Moses And The King Of Siam -- By: Ronald Youngblood

Journal: Journal of the Evangelical Theological Society
Volume: JETS 16:4 (Fall 1973)
Article: Moses And The King Of Siam
Author: Ronald Youngblood


Moses And The King Of Siam

Ronald Youngblood*

“Mem, your Moses shall have been a fool!”

“But, Your Majesty—”

“I say,” interrupted the King with asperity, “your Moses shall have been a fool.” Tapping the Bible, he continued: “Here it stands written that God created the world in six days, and rested on the seventh. You know and I know and all scientists know it took many ages to create the world. Your Moses shall have been a fool to have written so!”1

The King of Siam was so intent on being considered a western-oriented scientist that he forgot for a moment that as an easterner he occupied a favored position with respect to the Scriptures. He forgot that we must avoid the imposition of western concepts and western ideas on the Old Testament. He forgot that the Old Testament is an oriental book, a book that differs from occidental ways of thinking by thousands of years and thousands of miles. He forgot that it was to the ancient oriental, primarily, that the Old Testament was originally written. He forgot that only as we see the Old Testament through ancient oriental eyes will we be able to comprehend it in all of its fulness. He forgot that whatever else the Bible may be it is certainly a great masterpiece of literature, and that just because we believe the Bible to be far more than a mere literary masterpiece, our confidence in its revelatory value should not blind us to the fact that it is literature and as such operates within the framework of literary categories that have been developed by mankind in general and by ancient oriental mankind in particular.

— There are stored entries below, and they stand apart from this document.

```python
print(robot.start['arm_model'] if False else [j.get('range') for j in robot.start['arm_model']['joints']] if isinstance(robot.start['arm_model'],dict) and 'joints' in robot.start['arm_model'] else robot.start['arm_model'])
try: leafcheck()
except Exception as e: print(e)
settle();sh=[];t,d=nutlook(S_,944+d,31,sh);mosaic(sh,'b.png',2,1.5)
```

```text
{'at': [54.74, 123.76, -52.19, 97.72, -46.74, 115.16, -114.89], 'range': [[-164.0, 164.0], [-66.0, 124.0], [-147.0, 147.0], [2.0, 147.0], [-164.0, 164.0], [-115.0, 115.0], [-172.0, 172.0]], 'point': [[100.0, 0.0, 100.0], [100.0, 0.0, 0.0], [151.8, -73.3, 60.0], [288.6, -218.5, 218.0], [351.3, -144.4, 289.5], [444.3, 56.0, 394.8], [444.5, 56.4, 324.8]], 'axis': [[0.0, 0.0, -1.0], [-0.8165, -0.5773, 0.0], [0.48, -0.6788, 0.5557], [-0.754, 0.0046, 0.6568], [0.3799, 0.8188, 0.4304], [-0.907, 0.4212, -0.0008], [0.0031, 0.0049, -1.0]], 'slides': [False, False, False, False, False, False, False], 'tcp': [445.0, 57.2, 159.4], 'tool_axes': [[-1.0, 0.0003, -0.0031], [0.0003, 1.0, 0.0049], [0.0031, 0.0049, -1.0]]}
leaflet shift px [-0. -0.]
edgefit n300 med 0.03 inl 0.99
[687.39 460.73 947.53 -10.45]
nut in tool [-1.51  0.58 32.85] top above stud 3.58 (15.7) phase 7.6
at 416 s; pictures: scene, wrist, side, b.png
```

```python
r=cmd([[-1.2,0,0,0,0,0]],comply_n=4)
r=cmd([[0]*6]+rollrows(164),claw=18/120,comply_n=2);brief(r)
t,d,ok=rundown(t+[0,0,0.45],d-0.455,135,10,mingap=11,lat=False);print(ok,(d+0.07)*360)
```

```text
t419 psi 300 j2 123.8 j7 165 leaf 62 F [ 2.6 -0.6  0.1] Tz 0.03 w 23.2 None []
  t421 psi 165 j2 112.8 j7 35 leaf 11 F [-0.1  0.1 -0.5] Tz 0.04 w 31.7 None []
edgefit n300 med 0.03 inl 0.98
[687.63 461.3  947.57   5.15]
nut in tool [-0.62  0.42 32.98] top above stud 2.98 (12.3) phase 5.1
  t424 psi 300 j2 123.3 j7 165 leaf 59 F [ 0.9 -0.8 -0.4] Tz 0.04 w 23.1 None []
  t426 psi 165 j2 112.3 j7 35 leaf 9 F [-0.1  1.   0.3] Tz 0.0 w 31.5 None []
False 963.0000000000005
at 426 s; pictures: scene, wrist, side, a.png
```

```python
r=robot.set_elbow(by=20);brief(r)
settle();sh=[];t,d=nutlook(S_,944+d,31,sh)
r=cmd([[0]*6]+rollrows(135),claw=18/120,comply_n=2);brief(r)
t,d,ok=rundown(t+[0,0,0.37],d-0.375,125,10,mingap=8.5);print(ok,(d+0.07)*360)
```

Ancient people had a limited fund of abstractions in their vocabularies, and so they frequently resorted to figures of speech in order to express themselves, especially when discussing religion, cosmology, and the like. They were thus much less prosaic than we tend to be, and figures of speech abound in their writings. In fact, they made use of a veritable cornucopia of such figurative devices as simile, metaphor, metonymy, synecdoche, personification, euphemism, hyperbole, litotes/meirosis, epizeuxis, and so forth?2 One such figure of speech that is related primarily

*Professor of Old Testament, Bethel Theological Seminary, St. Paul, Minnesota.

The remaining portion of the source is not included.